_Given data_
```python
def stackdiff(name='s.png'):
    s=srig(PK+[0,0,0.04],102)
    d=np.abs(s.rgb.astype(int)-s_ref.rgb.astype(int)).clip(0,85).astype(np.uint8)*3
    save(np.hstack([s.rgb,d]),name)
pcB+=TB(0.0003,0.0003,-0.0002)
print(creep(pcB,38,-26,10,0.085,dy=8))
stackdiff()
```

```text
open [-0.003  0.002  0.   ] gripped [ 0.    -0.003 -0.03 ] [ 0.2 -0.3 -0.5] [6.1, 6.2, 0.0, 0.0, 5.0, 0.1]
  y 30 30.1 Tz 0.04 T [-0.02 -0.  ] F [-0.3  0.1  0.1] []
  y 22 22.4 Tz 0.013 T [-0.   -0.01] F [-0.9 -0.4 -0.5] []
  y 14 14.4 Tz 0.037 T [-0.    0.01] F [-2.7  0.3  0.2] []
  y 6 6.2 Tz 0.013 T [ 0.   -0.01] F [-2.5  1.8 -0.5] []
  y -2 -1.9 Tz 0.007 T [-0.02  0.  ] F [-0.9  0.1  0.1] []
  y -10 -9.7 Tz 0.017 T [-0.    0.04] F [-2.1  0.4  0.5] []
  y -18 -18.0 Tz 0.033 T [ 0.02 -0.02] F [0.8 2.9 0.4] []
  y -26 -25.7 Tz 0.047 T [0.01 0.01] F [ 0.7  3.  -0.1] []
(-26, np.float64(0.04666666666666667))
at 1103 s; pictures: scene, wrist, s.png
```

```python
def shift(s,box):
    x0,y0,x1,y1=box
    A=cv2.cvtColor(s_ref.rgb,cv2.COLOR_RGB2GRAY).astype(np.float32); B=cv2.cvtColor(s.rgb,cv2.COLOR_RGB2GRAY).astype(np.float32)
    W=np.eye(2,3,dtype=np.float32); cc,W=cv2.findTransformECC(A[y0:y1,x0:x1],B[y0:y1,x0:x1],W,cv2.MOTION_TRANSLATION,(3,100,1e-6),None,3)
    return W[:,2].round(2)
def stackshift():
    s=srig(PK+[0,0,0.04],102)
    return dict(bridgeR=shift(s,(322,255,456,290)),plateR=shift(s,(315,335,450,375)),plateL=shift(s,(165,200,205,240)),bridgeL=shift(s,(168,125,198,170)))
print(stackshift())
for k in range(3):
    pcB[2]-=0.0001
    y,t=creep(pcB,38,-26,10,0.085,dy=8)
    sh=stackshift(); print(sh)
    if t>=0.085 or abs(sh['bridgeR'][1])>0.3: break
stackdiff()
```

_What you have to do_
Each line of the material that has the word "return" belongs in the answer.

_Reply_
    return W[:,2].round(2)
    return dict(bridgeR=shift(s,(322,255,456,290)),plateR=shift(s,(315,335,450,375)),plateL=shift(s,(165,200,205,240)),bridgeL=shift(s,(168,125,198,170)))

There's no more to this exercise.